Мнение Оболенской было иным: «Я думаю, что футуризм – дрожжи. Вряд ли кто их ест самих (ты, кажется!), а значение они имеют. Другие художники должны бы пользоваться этими дрожжами для дела – а не ругать футуристов и не “бороться” с ними, как Лермонтова, на словах. Сегодня нужнее, чем вчера, и нужно уметь не сдавать перед сегодняшним днем. Лермонтовы воображают, что рядом с футуризмом могут выдержать только подобные же вещи и что если у Татлина ножка кресла, то, чтобы не потеряться возле него, нужно целый буфет прибить. А я думаю, что всякая живопись с элементом вечности, т. е. жизнеспособная, будет и современна, так как “сегодня” тоже часть вечности. А чем она глубже по чувству и блестящей по выражению самой себя, тем убийственнее для слабых сторон футуризма. Поэтому соседство футуристов – прекрасный показатель жизнеспособности, и только!
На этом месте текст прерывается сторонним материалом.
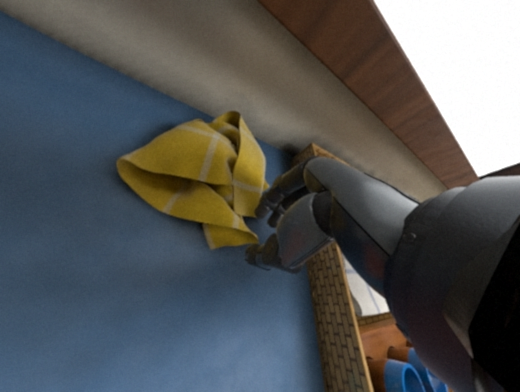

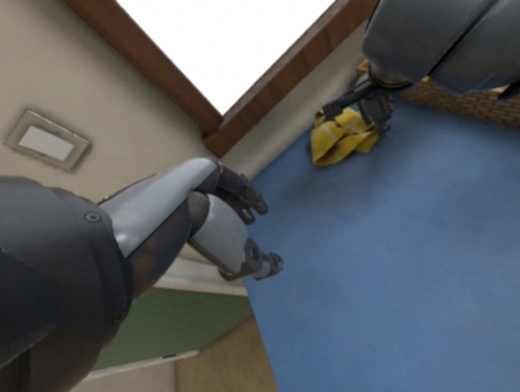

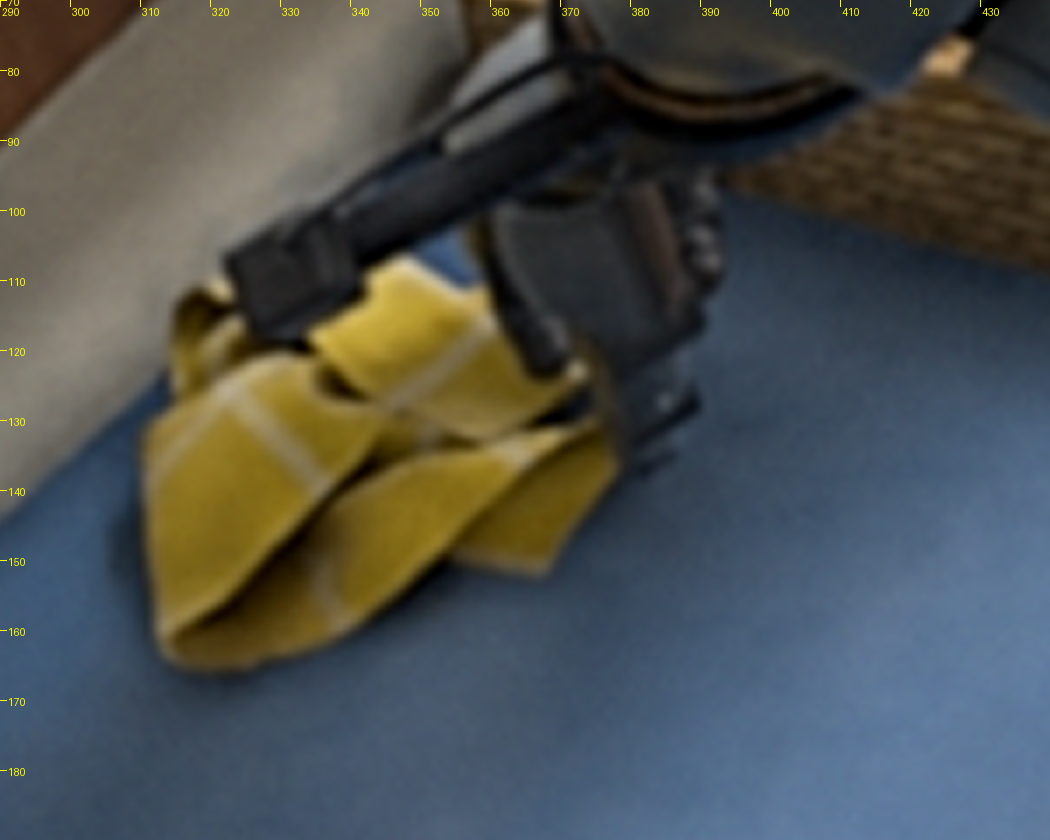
Я уверена, что можно висеть и не теряться с самыми забористыми вещами, если только употребить всю полноту своих возможностей. Все остальное показывает нашу вялость и комнатность. Лермонтова теряет не от того, что футуристы убивают все нелепостью, а от того, что их современность бьет ее отсталость. Современность бьет отсталость, а вечности побить не в силах, т. к. сама является ее маленькой частью»[257].
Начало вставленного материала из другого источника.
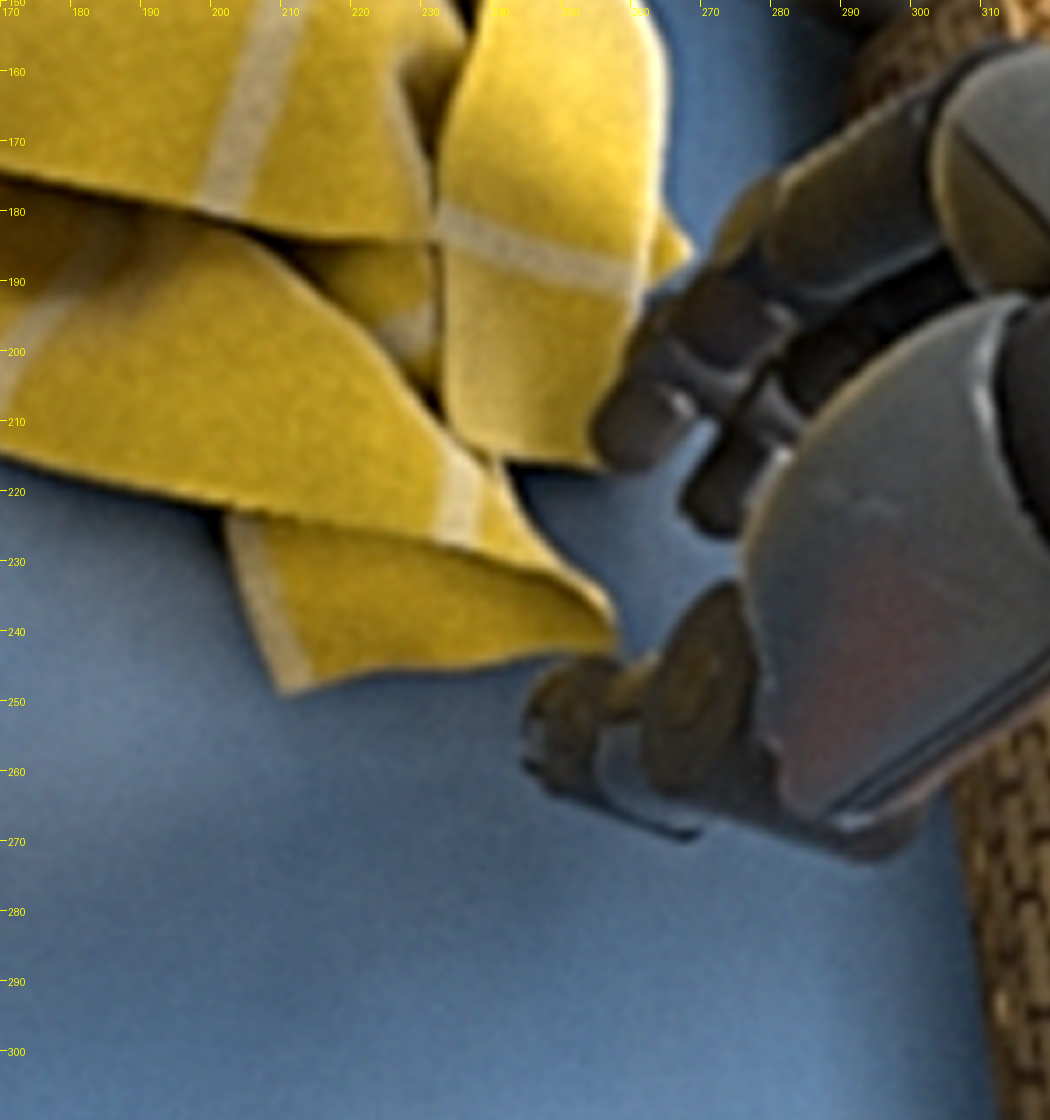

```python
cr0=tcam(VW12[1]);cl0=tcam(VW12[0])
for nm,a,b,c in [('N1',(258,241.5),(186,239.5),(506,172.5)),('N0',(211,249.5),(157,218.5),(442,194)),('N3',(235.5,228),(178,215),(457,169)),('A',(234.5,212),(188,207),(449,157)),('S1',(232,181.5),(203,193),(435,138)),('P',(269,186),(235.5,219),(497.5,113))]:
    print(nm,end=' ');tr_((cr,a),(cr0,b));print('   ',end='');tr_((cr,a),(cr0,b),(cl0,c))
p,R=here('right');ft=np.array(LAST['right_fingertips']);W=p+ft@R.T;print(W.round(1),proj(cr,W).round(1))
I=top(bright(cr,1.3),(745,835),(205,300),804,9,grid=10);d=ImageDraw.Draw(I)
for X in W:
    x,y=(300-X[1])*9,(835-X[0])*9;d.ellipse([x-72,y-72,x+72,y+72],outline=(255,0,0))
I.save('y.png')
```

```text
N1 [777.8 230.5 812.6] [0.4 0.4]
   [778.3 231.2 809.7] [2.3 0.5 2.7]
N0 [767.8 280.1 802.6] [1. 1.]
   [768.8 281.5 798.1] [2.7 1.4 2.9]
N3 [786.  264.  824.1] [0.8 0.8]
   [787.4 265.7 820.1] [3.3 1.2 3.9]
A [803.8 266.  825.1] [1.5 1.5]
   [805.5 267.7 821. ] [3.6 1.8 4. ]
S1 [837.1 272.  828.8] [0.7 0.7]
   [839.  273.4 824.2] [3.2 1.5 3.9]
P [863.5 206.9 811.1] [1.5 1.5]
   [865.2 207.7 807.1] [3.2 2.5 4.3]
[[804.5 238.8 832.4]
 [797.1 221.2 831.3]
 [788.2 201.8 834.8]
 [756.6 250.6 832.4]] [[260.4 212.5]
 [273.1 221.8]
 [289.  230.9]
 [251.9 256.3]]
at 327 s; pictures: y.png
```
Суждение вполне зрелое, с довольно жесткой самооценкой. К тому же – не ретроспективное, вдогонку оцененному, и не внешнее. Да, объемно-пространственные абстракции, сделанные и составленные из различного рода материалов и предметов – лучин и веревок, железа и дерева, с использованием фрагментов и готовых вещей и т. д., разрушали предметные основы искусства, освобождались от них безжалостно и бесцеремонно. И это динамичное, конструктивное, антиэстетическое и откровенно мужское творчество заставило говорить о себе гораздо больше, нежели созерцательно-женское, без дерзости и насмешки, но все же – искусство.